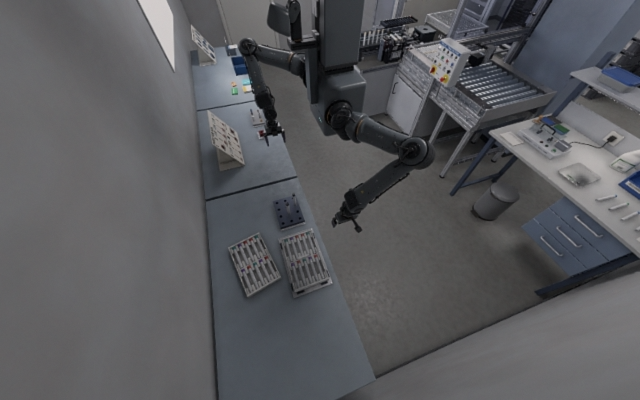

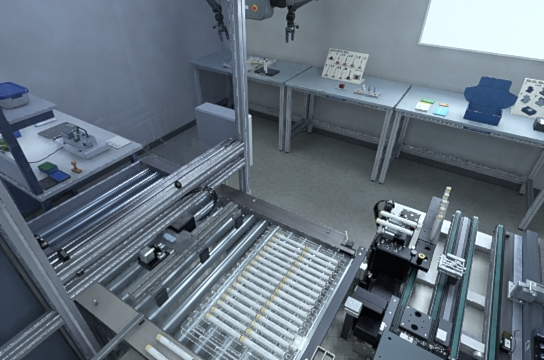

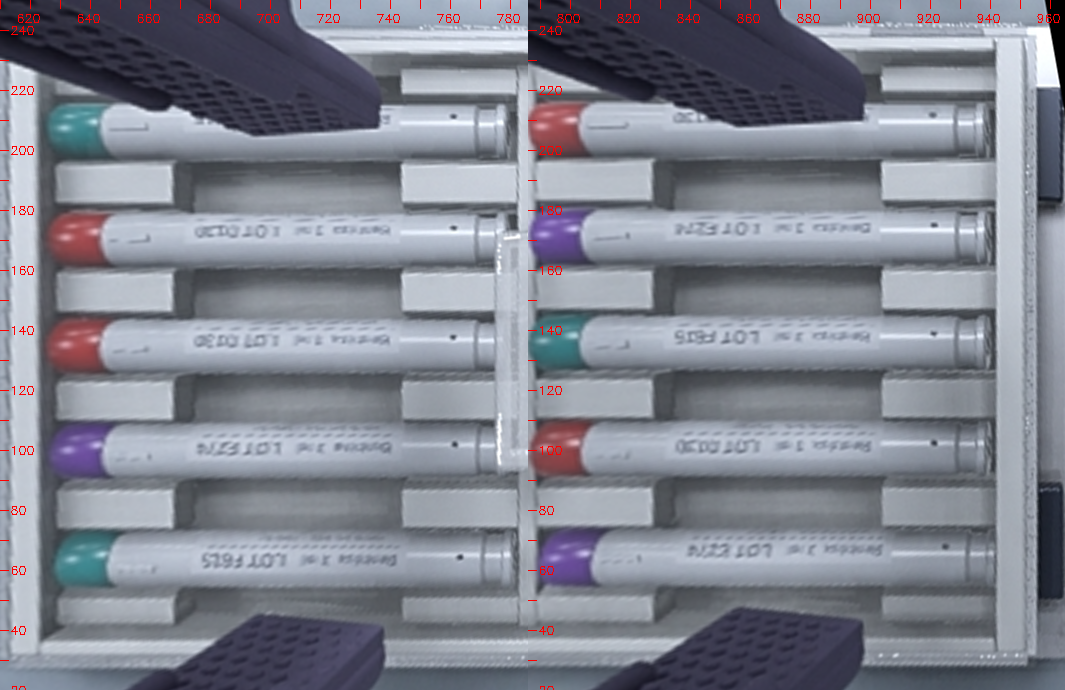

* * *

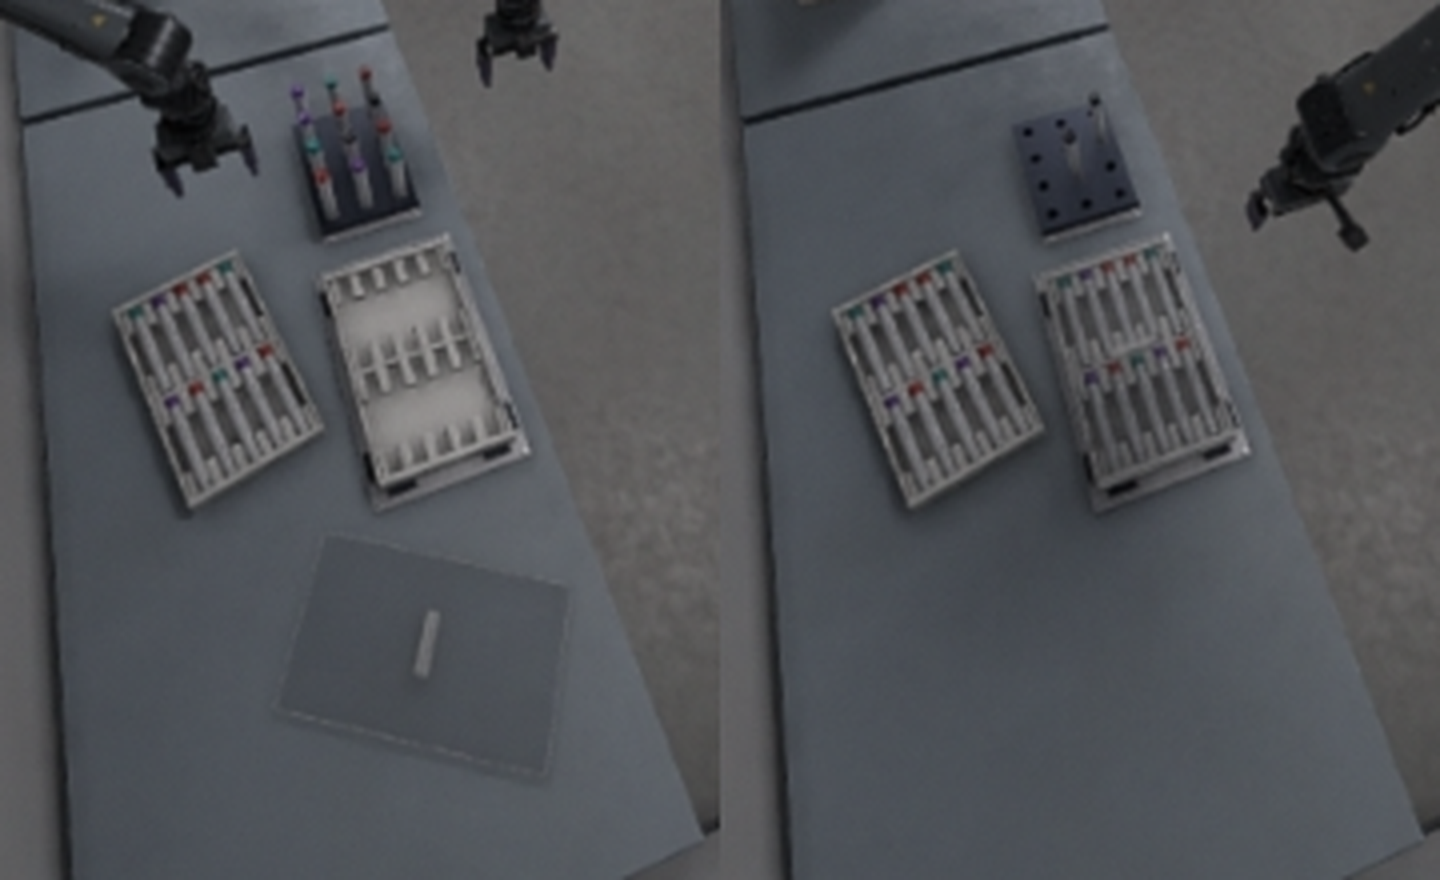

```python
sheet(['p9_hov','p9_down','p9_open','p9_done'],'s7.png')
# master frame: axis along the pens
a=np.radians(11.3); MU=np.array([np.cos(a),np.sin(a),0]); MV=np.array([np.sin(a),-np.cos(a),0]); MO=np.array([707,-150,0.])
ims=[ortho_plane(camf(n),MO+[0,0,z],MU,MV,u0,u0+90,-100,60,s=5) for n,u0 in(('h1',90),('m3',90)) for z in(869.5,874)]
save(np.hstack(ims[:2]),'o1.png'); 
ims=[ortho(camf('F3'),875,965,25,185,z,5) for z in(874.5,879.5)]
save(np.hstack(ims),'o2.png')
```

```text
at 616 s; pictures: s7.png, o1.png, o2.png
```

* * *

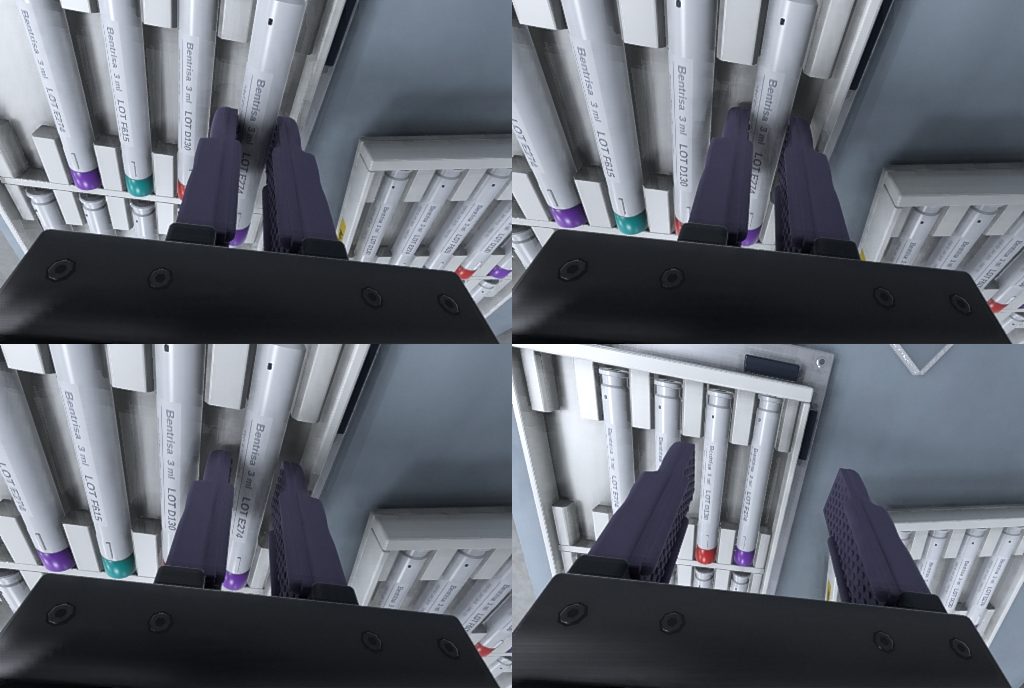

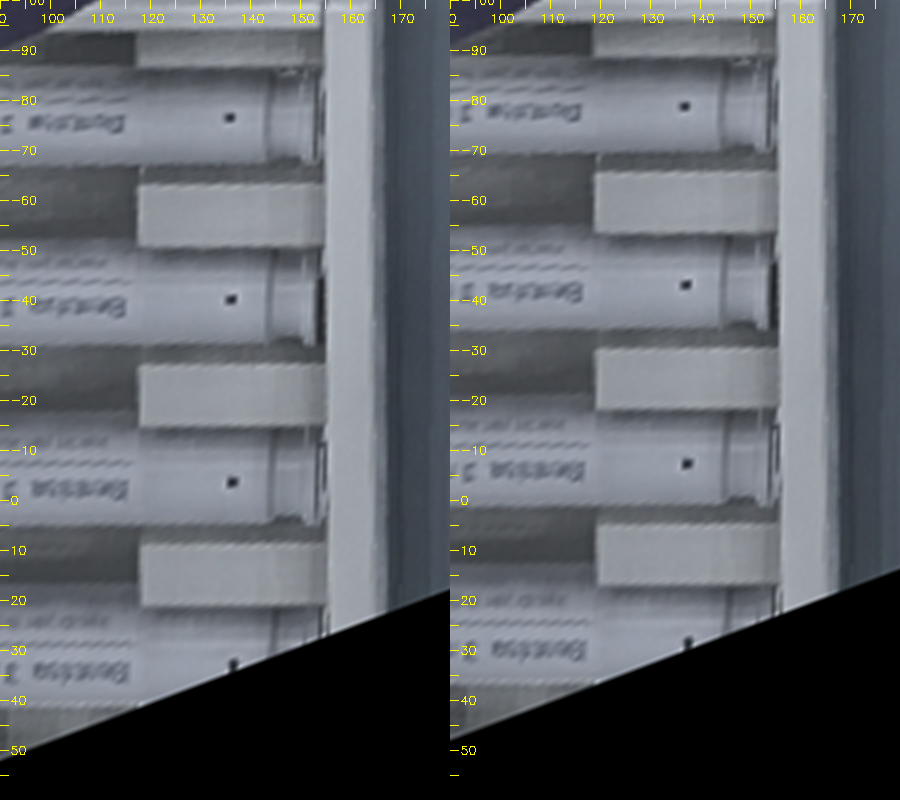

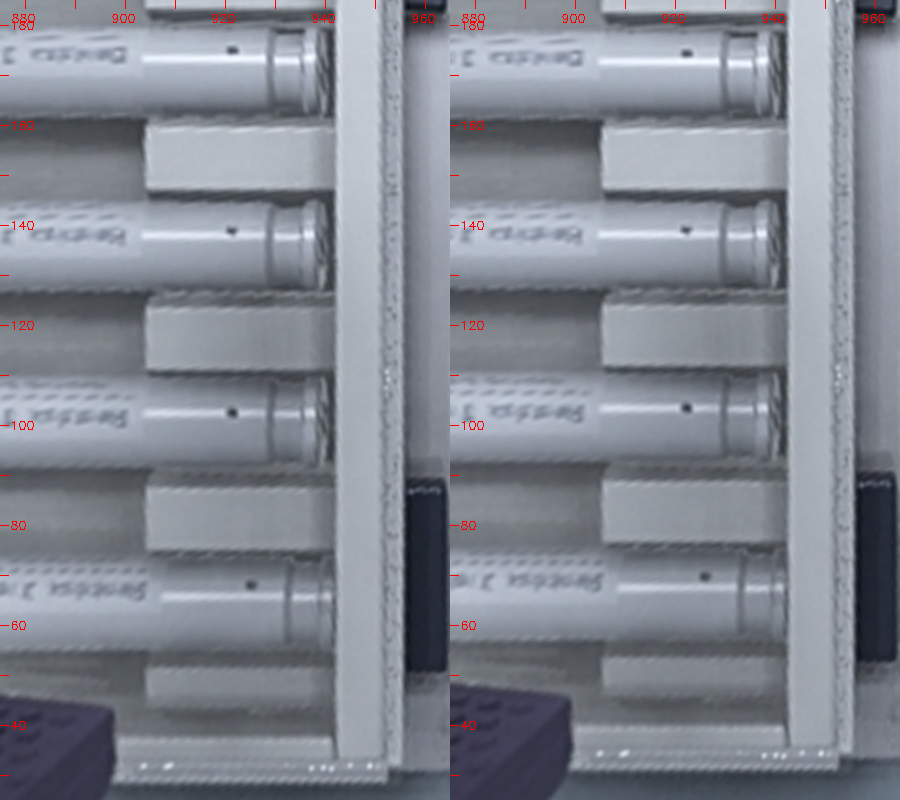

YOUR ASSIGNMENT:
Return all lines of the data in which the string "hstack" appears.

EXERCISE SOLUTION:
save(np.hstack(ims[:2]),'o1.png'); 
save(np.hstack(ims),'o2.png')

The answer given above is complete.